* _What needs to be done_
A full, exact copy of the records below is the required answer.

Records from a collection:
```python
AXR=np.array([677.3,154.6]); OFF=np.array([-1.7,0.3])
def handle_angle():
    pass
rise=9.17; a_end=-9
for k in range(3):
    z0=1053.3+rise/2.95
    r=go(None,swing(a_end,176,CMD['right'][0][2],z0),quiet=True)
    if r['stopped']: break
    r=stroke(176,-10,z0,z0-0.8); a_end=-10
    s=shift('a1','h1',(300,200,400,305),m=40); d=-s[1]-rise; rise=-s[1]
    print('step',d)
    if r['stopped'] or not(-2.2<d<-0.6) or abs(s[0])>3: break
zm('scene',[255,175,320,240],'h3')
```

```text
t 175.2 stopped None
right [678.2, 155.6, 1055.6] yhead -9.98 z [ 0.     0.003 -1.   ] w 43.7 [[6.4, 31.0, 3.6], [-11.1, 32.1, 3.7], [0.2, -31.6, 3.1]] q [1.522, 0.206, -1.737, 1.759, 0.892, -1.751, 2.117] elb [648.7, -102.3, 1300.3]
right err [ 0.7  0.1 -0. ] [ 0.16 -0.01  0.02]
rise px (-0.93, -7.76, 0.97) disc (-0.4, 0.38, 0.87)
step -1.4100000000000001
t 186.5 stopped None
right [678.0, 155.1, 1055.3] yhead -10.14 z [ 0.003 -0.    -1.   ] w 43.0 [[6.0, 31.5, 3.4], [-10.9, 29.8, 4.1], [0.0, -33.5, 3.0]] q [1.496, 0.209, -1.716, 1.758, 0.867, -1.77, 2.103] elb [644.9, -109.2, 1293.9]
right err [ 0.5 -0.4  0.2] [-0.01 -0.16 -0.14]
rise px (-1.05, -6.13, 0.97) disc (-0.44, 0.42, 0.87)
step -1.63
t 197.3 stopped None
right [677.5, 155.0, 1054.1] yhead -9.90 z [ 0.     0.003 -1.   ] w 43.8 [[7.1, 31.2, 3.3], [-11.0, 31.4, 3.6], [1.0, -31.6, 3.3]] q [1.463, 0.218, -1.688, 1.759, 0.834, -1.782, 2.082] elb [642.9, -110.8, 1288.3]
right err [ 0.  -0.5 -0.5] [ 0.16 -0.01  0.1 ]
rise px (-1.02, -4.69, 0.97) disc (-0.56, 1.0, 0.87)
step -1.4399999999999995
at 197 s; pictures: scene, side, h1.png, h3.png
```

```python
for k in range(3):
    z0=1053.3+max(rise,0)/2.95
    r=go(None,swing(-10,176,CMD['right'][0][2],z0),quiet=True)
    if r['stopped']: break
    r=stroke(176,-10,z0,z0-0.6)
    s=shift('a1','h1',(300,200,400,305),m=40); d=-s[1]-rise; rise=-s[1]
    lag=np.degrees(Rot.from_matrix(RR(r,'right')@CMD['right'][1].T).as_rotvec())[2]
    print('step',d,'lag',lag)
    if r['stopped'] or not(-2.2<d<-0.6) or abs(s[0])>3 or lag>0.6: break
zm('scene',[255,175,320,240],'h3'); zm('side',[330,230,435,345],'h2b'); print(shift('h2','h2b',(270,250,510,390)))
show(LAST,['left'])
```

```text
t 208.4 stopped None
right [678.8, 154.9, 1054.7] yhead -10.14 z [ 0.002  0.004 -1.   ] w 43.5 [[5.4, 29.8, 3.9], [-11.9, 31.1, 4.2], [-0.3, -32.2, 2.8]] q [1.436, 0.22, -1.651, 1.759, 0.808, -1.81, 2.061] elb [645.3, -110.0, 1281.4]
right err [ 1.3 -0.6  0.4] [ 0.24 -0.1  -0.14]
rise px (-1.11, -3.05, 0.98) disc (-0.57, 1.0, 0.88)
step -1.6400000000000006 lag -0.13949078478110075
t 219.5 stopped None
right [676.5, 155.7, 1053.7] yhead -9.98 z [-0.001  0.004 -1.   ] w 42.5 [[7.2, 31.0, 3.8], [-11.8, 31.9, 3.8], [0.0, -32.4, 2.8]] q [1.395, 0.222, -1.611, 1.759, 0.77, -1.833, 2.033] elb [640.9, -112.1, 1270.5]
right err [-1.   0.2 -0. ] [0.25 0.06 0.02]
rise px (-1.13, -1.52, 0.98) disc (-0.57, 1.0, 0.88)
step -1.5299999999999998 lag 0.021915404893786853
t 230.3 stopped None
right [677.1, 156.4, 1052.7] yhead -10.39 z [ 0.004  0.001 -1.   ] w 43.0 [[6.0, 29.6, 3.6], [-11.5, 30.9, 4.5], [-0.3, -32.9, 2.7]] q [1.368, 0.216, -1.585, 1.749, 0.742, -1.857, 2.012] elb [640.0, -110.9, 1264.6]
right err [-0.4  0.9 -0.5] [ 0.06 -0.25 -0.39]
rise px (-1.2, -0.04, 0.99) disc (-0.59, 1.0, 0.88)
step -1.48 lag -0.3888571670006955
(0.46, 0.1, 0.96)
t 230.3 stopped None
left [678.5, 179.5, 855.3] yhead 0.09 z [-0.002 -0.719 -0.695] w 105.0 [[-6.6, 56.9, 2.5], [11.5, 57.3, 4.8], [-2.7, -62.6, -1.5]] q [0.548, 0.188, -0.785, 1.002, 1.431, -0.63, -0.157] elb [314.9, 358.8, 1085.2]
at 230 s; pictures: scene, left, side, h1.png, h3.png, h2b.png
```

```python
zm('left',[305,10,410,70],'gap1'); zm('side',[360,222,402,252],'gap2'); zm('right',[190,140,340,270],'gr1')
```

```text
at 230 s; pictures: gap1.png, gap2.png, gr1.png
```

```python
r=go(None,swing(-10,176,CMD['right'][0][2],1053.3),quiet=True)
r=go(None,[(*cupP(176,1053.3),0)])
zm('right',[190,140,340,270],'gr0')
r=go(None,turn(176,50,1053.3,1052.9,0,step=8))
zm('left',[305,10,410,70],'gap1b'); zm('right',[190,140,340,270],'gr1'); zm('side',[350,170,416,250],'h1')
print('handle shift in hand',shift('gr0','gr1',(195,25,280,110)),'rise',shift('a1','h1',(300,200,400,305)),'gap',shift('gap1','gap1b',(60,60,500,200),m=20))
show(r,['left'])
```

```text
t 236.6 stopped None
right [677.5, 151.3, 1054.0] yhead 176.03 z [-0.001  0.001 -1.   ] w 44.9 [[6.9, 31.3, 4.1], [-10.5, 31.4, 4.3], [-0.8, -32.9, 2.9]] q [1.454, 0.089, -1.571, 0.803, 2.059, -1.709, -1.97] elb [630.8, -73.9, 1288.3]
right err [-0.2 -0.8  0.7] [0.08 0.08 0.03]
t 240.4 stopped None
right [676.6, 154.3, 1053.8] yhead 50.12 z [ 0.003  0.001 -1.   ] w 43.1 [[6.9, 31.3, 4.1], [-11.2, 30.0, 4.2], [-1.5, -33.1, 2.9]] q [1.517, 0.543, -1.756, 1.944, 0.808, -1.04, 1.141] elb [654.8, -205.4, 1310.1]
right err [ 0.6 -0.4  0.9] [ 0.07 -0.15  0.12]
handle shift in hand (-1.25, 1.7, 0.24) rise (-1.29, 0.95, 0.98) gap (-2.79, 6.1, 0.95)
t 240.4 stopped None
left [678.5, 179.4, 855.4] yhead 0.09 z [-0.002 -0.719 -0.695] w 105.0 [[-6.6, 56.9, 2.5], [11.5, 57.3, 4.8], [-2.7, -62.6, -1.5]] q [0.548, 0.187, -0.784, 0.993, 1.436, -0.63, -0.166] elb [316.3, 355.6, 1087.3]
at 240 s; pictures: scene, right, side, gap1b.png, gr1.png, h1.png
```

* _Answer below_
```python
AXR=np.array([677.3,154.6]); OFF=np.array([-1.7,0.3])
def handle_angle():
    pass
rise=9.17; a_end=-9
for k in range(3):
    z0=1053.3+rise/2.95
    r=go(None,swing(a_end,176,CMD['right'][0][2],z0),quiet=True)
    if r['stopped']: break
    r=stroke(176,-10,z0,z0-0.8); a_end=-10
    s=shift('a1','h1',(300,200,400,305),m=40); d=-s[1]-rise; rise=-s[1]
    print('step',d)
    if r['stopped'] or not(-2.2<d<-0.6) or abs(s[0])>3: break
zm('scene',[255,175,320,240],'h3')
```

```text
t 175.2 stopped None
right [678.2, 155.6, 1055.6] yhead -9.98 z [ 0.     0.003 -1.   ] w 43.7 [[6.4, 31.0, 3.6], [-11.1, 32.1, 3.7], [0.2, -31.6, 3.1]] q [1.522, 0.206, -1.737, 1.759, 0.892, -1.751, 2.117] elb [648.7, -102.3, 1300.3]
right err [ 0.7  0.1 -0. ] [ 0.16 -0.01  0.02]
rise px (-0.93, -7.76, 0.97) disc (-0.4, 0.38, 0.87)
step -1.4100000000000001
t 186.5 stopped None
right [678.0, 155.1, 1055.3] yhead -10.14 z [ 0.003 -0.    -1.   ] w 43.0 [[6.0, 31.5, 3.4], [-10.9, 29.8, 4.1], [0.0, -33.5, 3.0]] q [1.496, 0.209, -1.716, 1.758, 0.867, -1.77, 2.103] elb [644.9, -109.2, 1293.9]
right err [ 0.5 -0.4  0.2] [-0.01 -0.16 -0.14]
rise px (-1.05, -6.13, 0.97) disc (-0.44, 0.42, 0.87)
step -1.63
t 197.3 stopped None
right [677.5, 155.0, 1054.1] yhead -9.90 z [ 0.     0.003 -1.   ] w 43.8 [[7.1, 31.2, 3.3], [-11.0, 31.4, 3.6], [1.0, -31.6, 3.3]] q [1.463, 0.218, -1.688, 1.759, 0.834, -1.782, 2.082] elb [642.9, -110.8, 1288.3]
right err [ 0.  -0.5 -0.5] [ 0.16 -0.01  0.1 ]
rise px (-1.02, -4.69, 0.97) disc (-0.56, 1.0, 0.87)
step -1.4399999999999995
at 197 s; pictures: scene, side, h1.png, h3.png
```

```python
for k in range(3):
    z0=1053.3+max(rise,0)/2.95
    r=go(None,swing(-10,176,CMD['right'][0][2],z0),quiet=True)
    if r['stopped']: break
    r=stroke(176,-10,z0,z0-0.6)
    s=shift('a1','h1',(300,200,400,305),m=40); d=-s[1]-rise; rise=-s[1]
    lag=np.degrees(Rot.from_matrix(RR(r,'right')@CMD['right'][1].T).as_rotvec())[2]
    print('step',d,'lag',lag)
    if r['stopped'] or not(-2.2<d<-0.6) or abs(s[0])>3 or lag>0.6: break
zm('scene',[255,175,320,240],'h3'); zm('side',[330,230,435,345],'h2b'); print(shift('h2','h2b',(270,250,510,390)))
show(LAST,['left'])
```

```text
t 208.4 stopped None
right [678.8, 154.9, 1054.7] yhead -10.14 z [ 0.002  0.004 -1.   ] w 43.5 [[5.4, 29.8, 3.9], [-11.9, 31.1, 4.2], [-0.3, -32.2, 2.8]] q [1.436, 0.22, -1.651, 1.759, 0.808, -1.81, 2.061] elb [645.3, -110.0, 1281.4]
right err [ 1.3 -0.6  0.4] [ 0.24 -0.1  -0.14]
rise px (-1.11, -3.05, 0.98) disc (-0.57, 1.0, 0.88)
step -1.6400000000000006 lag -0.13949078478110075
t 219.5 stopped None
right [676.5, 155.7, 1053.7] yhead -9.98 z [-0.001  0.004 -1.   ] w 42.5 [[7.2, 31.0, 3.8], [-11.8, 31.9, 3.8], [0.0, -32.4, 2.8]] q [1.395, 0.222, -1.611, 1.759, 0.77, -1.833, 2.033] elb [640.9, -112.1, 1270.5]
right err [-1.   0.2 -0. ] [0.25 0.06 0.02]
rise px (-1.13, -1.52, 0.98) disc (-0.57, 1.0, 0.88)
step -1.5299999999999998 lag 0.021915404893786853
t 230.3 stopped None
right [677.1, 156.4, 1052.7] yhead -10.39 z [ 0.004  0.001 -1.   ] w 43.0 [[6.0, 29.6, 3.6], [-11.5, 30.9, 4.5], [-0.3, -32.9, 2.7]] q [1.368, 0.216, -1.585, 1.749, 0.742, -1.857, 2.012] elb [640.0, -110.9, 1264.6]
right err [-0.4  0.9 -0.5] [ 0.06 -0.25 -0.39]
rise px (-1.2, -0.04, 0.99) disc (-0.59, 1.0, 0.88)
step -1.48 lag -0.3888571670006955
(0.46, 0.1, 0.96)
t 230.3 stopped None
left [678.5, 179.5, 855.3] yhead 0.09 z [-0.002 -0.719 -0.695] w 105.0 [[-6.6, 56.9, 2.5], [11.5, 57.3, 4.8], [-2.7, -62.6, -1.5]] q [0.548, 0.188, -0.785, 1.002, 1.431, -0.63, -0.157] elb [314.9, 358.8, 1085.2]
at 230 s; pictures: scene, left, side, h1.png, h3.png, h2b.png
```

```python
zm('left',[305,10,410,70],'gap1'); zm('side',[360,222,402,252],'gap2'); zm('right',[190,140,340,270],'gr1')
```

```text
at 230 s; pictures: gap1.png, gap2.png, gr1.png
```

```python
r=go(None,swing(-10,176,CMD['right'][0][2],1053.3),quiet=True)
r=go(None,[(*cupP(176,1053.3),0)])
zm('right',[190,140,340,270],'gr0')
r=go(None,turn(176,50,1053.3,1052.9,0,step=8))
zm('left',[305,10,410,70],'gap1b'); zm('right',[190,140,340,270],'gr1'); zm('side',[350,170,416,250],'h1')
print('handle shift in hand',shift('gr0','gr1',(195,25,280,110)),'rise',shift('a1','h1',(300,200,400,305)),'gap',shift('gap1','gap1b',(60,60,500,200),m=20))
show(r,['left'])
```

```text
t 236.6 stopped None
right [677.5, 151.3, 1054.0] yhead 176.03 z [-0.001  0.001 -1.   ] w 44.9 [[6.9, 31.3, 4.1], [-10.5, 31.4, 4.3], [-0.8, -32.9, 2.9]] q [1.454, 0.089, -1.571, 0.803, 2.059, -1.709, -1.97] elb [630.8, -73.9, 1288.3]
right err [-0.2 -0.8  0.7] [0.08 0.08 0.03]
t 240.4 stopped None
right [676.6, 154.3, 1053.8] yhead 50.12 z [ 0.003  0.001 -1.   ] w 43.1 [[6.9, 31.3, 4.1], [-11.2, 30.0, 4.2], [-1.5, -33.1, 2.9]] q [1.517, 0.543, -1.756, 1.944, 0.808, -1.04, 1.141] elb [654.8, -205.4, 1310.1]
right err [ 0.6 -0.4  0.9] [ 0.07 -0.15  0.12]
handle shift in hand (-1.25, 1.7, 0.24) rise (-1.29, 0.95, 0.98) gap (-2.79, 6.1, 0.95)
t 240.4 stopped None
left [678.5, 179.4, 855.4] yhead 0.09 z [-0.002 -0.719 -0.695] w 105.0 [[-6.6, 56.9, 2.5], [11.5, 57.3, 4.8], [-2.7, -62.6, -1.5]] q [0.548, 0.187, -0.784, 0.993, 1.436, -0.63, -0.166] elb [316.3, 355.6, 1087.3]
at 240 s; pictures: scene, right, side, gap1b.png, gr1.png, h1.png
```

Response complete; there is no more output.